Ещё одна зона турбулентности — и Ремиж задрожал, покрылся липким потом; он знал, что каждый человек наделяет тот или иной орган особым символическим смыслом: Марианна среагировала только на изъятие сердца, словно изъятие почек, печени или лёгких было делом обычным, и так же взбунтовалась против изъятия роговицы; родственники вообще редко дают согласие на изъятие тканей, прежде всего кожи, — и Тома понял, что надо уступить, забыть о правилах, согласиться на все ограничения: он обязан уважать эту семью. Эмпатия. Ведь глаза Симона — не просто нервная сетчатка, бархатная радужная оболочка, абсолютно чёрный зрачок и хрусталик: это его взгляд; его кожа — не просто пятислойный эпидермис с порами: это свет Симона, его способность осязать; живые датчики тела.
— Тело вашего ребёнка будет восстановлено.
Это обещание — и, возможно, похоронный звон по разговору, кто знает. Восстановлено.

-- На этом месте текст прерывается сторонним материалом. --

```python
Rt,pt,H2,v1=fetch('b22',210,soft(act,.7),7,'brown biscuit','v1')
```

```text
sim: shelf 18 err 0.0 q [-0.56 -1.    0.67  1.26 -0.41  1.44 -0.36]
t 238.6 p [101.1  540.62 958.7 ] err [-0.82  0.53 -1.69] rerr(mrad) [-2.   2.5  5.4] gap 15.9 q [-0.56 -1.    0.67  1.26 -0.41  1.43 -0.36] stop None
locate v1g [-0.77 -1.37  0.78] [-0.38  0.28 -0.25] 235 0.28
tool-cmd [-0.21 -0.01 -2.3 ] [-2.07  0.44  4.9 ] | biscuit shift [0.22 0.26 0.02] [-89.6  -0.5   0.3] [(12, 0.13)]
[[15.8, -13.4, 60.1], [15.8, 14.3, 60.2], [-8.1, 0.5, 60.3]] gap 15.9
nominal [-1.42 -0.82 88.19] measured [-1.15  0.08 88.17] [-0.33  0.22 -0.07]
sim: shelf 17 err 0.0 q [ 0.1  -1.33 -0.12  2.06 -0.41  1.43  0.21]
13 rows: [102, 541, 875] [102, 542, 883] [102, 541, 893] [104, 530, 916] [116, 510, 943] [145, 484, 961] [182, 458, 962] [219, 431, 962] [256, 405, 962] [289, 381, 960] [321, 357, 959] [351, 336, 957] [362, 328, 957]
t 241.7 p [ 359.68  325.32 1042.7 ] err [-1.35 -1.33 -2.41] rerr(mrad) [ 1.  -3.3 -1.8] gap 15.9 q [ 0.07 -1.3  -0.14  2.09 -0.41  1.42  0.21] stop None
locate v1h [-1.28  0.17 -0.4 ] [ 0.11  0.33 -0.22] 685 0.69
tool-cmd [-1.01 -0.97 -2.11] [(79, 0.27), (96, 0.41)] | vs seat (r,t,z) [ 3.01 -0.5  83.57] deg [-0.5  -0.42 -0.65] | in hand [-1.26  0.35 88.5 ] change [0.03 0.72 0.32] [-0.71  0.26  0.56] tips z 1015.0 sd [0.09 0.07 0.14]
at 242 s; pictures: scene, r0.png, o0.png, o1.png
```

Тома посмотрел на часы: вторую получасовую ЭЭГ проведут через два часа — может быть, вы хотите побыть одни? Марианна и Шон переглянулись; кивнули. Тома встал и добавил: если ваш сын станет донором — это позволит выжить другим: так много пациентов ждут необходимые органы. Родители собрали верхнюю одежду, сумки; их жесты были очень медленны, хотя они явно спешили поскорее покинуть кабинет. Значит, он умер не просто так: вы это хотите сказать? Шон снова поднял воротник и смотрел Ремижу прямо в глаза: мы знаем, мы всё это знаем: трансплантация спасает многих людей, смерть одних даёт жизнь другим, но мы… это Симон, это наш сын; неужели вы не понимаете? Я понимаю. Уже в дверном проёме Марианна остановилась, обернулась и взглянула на Тома: мы немного пройдёмся, подышим воздухом и вернёмся.

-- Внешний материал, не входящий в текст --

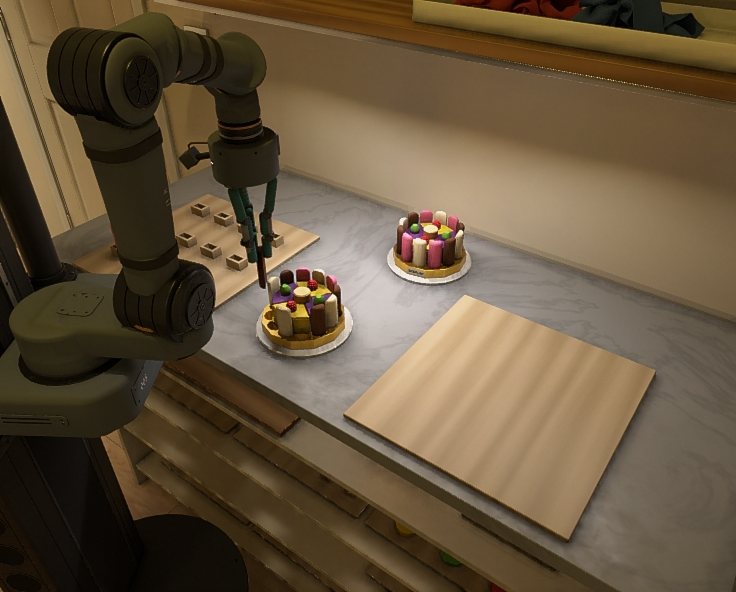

Как только они вышли, Тома рухнул на стул, обхватил голову руками, запустил пальцы в шевелюру, вонзил их в череп и испустил глубокий вздох. Конечно, он думал о том, как это тяжело; возможно, он тоже хотел кричать, дубасить кулаками по стене, пнуть ногой корзину для бумаг, разбить стаканы. Может быть, они скажут да; велика вероятность, что ответят нет; такое часто случается: треть переговоров заканчиваются категорическим отказом — но Тома Ремиж ценил продуманный отказ намного выше, чем согласие, добытое в суматохе с помощью разных ухищрений, когда уже через две недели люди начинали сожалеть о принятом решении, и это сожаление опустошало их, отравляло существование; такие люди теряли сон и тонули в печали; надо думать о живых, часто повторял Ремиж, жуя головку спички, надо думать о тех, кто остался; на двери его кабинета сзади висела страница из пьесы «Платонов», [70] ксерокопированная и прилепленная скотчем. Тома никогда не видел её постановки, никогда не читал всей пьесы целиком, но этот фрагмент диалога между Войницевым и Трилецким, который он увидел в газете, лежавшей на стиральной машине «Лавоматик», заставил его вздрогнуть; так вздрагивает мальчишка, внезапно нашедший сокровище: например, Чаризарда [71] среди других карт с покемонами или заветный золотой билетик в плитке шоколада.